A reunião entre a Alemanha Ocidental e Oriental foi construída lentamente, marcada por debates intensos, sobretudo por se dar em pleno contexto da Guerra Fria. A conciliação entre dois modelos antagônicos – o liberalismo e o comunismo – exigiu uma decisão incomum: formar um Estado que não pendesse inteiramente nem para um lado nem para o outro. Um Estado que buscasse estabilidade a partir da neutralidade institucional, da racionalidade administrativa e da preservação do interesse público. Pela reconstrução com as duas mãos, ainda que cada uma venha de um corpo político diferente.
Esse espírito de pacto me remeteu a uma palestra proferida pelo professor Antonio Nóvoa na Universidade Federal de Santa Maria, quando foi agraciado com o título de Doutor Honoris Causa. Nóvoa falava sobre a experiência recente de Portugal, que vinha se destacando positivamente nas avaliações internacionais da educação. Segundo ele, tal avanço não era fruto de um governo específico, mas do compromisso contínuo de sucessivos governos – de diferentes espectros políticos – com uma política de Estado voltada à educação. Mudavam os partidos, mas o rumo era mantido.

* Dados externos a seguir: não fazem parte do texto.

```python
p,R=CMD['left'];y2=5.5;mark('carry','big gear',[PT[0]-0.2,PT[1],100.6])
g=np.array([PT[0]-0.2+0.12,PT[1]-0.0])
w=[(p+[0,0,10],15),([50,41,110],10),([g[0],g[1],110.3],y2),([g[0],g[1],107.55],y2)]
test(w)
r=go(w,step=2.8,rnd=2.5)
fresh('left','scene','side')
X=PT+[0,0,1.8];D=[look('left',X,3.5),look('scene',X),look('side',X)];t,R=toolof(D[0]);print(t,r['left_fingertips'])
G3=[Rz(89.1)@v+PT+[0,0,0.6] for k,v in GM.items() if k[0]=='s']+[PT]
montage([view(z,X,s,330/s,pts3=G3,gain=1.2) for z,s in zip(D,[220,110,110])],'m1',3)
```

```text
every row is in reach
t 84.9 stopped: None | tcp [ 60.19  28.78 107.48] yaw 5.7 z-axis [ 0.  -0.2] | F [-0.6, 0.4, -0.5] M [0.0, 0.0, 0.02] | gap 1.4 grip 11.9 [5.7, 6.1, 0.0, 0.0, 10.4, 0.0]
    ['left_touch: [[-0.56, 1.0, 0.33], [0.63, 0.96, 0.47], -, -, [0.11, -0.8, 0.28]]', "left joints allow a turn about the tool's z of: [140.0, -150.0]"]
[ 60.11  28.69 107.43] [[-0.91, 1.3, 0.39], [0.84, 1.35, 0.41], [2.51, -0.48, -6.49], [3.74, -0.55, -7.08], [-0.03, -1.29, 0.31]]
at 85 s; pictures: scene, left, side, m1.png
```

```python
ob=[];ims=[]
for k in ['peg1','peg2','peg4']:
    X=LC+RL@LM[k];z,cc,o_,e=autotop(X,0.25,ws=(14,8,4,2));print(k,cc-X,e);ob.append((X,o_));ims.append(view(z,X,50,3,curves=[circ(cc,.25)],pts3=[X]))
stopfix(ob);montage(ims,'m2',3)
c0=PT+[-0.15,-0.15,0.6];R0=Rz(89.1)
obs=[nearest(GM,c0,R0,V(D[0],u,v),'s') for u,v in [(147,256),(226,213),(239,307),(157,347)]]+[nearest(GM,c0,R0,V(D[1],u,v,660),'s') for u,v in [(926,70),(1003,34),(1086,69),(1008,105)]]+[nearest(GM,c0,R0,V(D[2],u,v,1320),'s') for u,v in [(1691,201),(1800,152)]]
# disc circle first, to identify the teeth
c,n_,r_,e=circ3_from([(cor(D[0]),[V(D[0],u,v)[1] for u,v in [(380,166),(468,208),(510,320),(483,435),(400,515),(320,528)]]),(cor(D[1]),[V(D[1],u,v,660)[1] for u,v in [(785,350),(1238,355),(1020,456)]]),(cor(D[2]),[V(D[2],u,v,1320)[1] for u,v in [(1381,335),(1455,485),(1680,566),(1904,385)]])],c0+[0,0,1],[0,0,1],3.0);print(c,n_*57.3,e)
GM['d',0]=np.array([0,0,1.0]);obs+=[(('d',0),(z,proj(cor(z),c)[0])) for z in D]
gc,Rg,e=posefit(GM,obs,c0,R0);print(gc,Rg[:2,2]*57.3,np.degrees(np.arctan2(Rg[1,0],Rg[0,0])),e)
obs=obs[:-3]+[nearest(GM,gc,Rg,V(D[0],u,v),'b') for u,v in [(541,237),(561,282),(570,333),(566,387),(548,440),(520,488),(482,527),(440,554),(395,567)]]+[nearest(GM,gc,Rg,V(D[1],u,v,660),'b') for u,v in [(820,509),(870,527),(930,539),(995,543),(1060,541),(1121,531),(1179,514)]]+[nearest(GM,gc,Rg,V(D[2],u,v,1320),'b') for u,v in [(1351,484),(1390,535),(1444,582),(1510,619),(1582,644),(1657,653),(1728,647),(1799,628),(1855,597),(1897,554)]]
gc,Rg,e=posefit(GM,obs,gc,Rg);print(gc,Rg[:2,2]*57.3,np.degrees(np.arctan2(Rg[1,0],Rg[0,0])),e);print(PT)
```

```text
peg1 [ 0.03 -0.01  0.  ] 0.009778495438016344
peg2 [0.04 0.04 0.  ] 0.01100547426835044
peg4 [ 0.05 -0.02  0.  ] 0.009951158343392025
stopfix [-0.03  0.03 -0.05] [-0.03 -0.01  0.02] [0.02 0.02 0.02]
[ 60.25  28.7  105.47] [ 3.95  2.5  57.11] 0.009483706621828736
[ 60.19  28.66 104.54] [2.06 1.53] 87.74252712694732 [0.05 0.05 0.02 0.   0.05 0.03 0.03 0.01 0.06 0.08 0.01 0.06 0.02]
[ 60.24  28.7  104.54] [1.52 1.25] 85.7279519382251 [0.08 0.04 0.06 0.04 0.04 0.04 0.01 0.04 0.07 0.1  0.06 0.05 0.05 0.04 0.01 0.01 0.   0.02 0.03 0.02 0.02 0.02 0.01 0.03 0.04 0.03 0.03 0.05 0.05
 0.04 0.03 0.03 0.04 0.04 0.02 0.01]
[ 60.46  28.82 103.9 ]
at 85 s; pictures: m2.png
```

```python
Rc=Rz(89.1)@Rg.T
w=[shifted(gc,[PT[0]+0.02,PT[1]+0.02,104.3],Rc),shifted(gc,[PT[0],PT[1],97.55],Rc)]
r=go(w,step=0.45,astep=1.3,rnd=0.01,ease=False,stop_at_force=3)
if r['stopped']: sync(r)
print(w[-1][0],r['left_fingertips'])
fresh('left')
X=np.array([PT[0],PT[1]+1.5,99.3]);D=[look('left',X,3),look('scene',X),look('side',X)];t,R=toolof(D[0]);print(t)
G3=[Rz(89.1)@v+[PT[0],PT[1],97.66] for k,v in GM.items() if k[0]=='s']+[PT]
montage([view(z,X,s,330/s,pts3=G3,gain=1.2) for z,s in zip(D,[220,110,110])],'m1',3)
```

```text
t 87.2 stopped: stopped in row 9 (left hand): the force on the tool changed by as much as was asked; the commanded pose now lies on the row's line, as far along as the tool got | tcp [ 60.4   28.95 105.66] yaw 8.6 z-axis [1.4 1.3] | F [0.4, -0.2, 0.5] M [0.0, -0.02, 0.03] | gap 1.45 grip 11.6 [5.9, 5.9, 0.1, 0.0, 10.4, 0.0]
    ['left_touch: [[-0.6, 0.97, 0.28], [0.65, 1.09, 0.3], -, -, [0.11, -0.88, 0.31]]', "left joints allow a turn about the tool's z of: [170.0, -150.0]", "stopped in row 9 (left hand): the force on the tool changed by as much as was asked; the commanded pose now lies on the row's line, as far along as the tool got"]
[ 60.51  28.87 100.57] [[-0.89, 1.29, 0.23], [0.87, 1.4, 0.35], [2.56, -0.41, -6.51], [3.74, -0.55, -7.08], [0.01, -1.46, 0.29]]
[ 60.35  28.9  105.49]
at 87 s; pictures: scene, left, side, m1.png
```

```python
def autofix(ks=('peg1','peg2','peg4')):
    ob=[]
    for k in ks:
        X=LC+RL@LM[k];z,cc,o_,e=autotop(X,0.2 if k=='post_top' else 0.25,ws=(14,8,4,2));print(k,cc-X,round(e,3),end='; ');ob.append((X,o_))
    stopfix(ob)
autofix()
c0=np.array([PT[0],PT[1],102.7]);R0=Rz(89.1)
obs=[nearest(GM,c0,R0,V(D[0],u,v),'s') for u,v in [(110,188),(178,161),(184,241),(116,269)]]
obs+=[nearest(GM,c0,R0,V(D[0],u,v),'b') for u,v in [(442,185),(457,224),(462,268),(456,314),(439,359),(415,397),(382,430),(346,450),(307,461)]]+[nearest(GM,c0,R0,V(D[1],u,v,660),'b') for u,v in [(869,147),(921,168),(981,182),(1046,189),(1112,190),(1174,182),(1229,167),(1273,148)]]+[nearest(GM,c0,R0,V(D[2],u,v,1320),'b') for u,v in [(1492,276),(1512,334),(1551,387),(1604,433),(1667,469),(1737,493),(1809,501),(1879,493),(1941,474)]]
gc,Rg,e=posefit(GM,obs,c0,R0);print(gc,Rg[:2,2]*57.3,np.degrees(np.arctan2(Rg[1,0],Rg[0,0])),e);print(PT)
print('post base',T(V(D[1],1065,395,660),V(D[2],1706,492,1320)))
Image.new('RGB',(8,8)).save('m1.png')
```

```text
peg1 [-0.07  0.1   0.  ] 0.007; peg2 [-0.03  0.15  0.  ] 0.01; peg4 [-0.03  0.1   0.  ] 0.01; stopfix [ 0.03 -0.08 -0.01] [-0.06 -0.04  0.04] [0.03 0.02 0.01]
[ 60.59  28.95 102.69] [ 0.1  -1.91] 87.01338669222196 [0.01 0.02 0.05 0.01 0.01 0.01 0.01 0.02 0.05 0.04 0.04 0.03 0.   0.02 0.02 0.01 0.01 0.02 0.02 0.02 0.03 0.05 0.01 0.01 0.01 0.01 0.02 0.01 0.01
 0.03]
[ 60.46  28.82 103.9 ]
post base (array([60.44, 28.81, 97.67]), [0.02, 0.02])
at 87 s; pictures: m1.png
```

A Alemanha e Portugal, em contextos distintos, oferecem uma lição comum: a força de uma nação não se constrói a partir de uma única ideologia, mas da capacidade de seus agentes públicos e privados de cooperar em torno de objetivos duradouros. O crescimento econômico e a qualidade educacional são efeitos de estratégias pactuadas, acima das disputas momentâneas.
Que o progresso duradouro não nasce de trincheiras ideológicas, mas de pontes silenciosas. Que a verdadeira política – a que transforma – não é a que brada mais alto, mas a que consegue reunir adversários em torno de um propósito que os transcende.
E que talvez o verdadeiro desenvolvimento comece quando abrimos mão de vencer o outro para, enfim, vencer juntos. E que a tal “neutralidade” do Estado, tão mal compreendida, não é ausência de convicção, mas escolha consciente de pôr o bem comum à frente do brilho dos próprios sapatos.
No Brasil, assim como em outros países profundamente polarizados, há dificuldade de construir esse tipo de consenso. A cada novo governo, políticas públicas são descontinuadas, reformas são revertidas, e a ideia de bem comum é frequentemente substituída por interesses próprios ou privados e de curto prazo.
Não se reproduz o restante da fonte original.